Brn-2/BRN2/POU3F2 O Plasmídeo de Ativação CRISPR (m) oferece uma abordagem direcionada e não destrutiva para regular positivamente a expressão endógena de Pou3f2 sem alterar a sequência de ADN subjacente.
Brn-2/BRN2/POU3F2 O Plasmídeo de Ativação CRISPR (m) é um sistema mediador de ativação sinérgica (SAM) de três plasmídeos, concebido para a regulação positiva transcricional altamente eficiente e específica do locus Pou3f2 em linhas celulares humanas. O sistema é construído em torno de uma Cas9 cataliticamente inativa (dCas9) portadora de duas mutações inativadoras (D10A e N863A) que eliminam a atividade nuclease, preservando simultaneamente a ligação ao ADN. Esta dCas9 é fundida com VP64, um potente ativador transcricional, e é coexpressa com um gene de resistência à blasticidina para seleção. O segundo plasmídeo codifica a proteína de fusão MS2-p65-HSF1, um complexo ativador secundário que atua em conjunto com o dCas9-VP64, juntamente com um gene de resistência à higromicina. O terceiro plasmídeo codifica um sgRNA de 20 nt específico para o alvo, fundido a dois aptâmeros de RNA MS2 que recrutam o complexo MS2-p65-HSF1 para o local de ativação, acompanhado por um gene de resistência à puromicina. Os três plasmídeos são administrados numa proporção de massa de 1:1:1 para uma expressão equilibrada de todos os componentes do sistema.

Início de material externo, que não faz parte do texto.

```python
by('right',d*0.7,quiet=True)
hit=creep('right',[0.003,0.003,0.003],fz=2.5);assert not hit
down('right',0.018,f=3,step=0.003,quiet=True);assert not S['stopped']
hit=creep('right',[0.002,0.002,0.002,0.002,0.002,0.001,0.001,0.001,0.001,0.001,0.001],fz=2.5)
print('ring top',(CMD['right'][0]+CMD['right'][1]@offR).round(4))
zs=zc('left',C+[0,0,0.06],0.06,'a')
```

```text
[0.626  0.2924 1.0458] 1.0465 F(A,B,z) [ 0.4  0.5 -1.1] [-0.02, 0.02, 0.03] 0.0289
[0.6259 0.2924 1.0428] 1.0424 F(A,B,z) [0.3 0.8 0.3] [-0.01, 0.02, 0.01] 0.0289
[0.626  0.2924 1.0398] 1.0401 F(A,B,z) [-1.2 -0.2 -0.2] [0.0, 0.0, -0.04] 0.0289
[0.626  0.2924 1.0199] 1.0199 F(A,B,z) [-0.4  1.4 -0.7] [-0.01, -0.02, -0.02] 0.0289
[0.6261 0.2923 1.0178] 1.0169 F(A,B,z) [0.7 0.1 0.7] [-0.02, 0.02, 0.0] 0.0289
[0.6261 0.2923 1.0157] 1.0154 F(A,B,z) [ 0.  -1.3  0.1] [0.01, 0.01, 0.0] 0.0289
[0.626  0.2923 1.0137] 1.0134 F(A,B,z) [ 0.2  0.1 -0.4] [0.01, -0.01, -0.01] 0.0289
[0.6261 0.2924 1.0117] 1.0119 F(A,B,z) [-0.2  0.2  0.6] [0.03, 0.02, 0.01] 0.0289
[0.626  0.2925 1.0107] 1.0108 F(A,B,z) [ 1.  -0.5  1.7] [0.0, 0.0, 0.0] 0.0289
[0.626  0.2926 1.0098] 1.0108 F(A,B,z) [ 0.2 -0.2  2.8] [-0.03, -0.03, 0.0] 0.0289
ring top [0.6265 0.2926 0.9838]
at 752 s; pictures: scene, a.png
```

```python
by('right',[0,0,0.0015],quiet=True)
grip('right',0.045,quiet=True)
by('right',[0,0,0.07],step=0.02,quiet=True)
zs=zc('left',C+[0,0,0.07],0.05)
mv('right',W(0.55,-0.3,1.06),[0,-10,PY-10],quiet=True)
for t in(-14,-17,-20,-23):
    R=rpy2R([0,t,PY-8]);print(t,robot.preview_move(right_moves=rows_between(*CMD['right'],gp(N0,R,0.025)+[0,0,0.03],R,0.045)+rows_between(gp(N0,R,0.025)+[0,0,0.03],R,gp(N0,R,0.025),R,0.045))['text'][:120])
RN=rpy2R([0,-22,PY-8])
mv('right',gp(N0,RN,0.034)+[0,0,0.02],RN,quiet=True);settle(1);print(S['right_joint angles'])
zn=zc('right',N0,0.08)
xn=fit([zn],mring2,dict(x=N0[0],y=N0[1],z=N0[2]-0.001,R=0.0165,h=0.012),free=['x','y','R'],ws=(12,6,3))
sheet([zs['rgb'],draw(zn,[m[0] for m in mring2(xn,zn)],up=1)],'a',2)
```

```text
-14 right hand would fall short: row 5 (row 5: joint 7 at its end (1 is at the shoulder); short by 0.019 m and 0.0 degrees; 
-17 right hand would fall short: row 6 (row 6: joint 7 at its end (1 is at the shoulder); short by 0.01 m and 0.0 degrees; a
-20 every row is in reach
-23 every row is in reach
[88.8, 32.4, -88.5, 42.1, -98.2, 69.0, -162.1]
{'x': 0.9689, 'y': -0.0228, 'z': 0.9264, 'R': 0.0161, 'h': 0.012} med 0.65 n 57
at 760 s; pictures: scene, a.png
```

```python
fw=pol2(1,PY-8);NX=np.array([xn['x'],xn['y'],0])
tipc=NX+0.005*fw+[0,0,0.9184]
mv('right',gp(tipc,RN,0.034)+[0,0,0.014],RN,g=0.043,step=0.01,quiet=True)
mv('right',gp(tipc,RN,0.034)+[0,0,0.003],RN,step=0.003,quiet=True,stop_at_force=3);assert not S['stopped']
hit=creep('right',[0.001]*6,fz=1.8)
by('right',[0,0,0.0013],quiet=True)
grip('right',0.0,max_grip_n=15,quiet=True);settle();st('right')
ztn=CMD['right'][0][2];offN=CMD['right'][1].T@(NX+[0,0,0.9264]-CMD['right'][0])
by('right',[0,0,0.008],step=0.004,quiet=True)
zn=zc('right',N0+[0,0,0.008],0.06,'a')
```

Uma vez montado no locus alvo, o complexo SAM liga-se a cerca de 200 pb a montante do local de início da transcrição Pou3f2, onde VP64, p65 e HSF1 atuam em conjunto para recrutar a maquinaria transcricional e impulsionar a regulação positiva da expressão endógena de Brn-2/BRN2/POU3F2. Ao contrário da Cas9 com atividade nuclease, o dCas9 não introduz quebras de cadeia dupla nem modifica a sequência genómica, preservando o locus Pou3f2 nativo e permitindo o estudo de respostas transcricionais dependentes de Brn-2/BRN2/POU3F2 no locus endógeno, tornando-o uma ferramenta valiosa para estudos funcionais, identificação de genes-alvo e modelagem da restauração da via Brn-2/BRN2/POU3F2 em células tumorais com expressão de Pou3f2 silenciada ou reduzida.
Apenas para uso em investigação. Não se destina a uso diagnóstico ou terapêutico.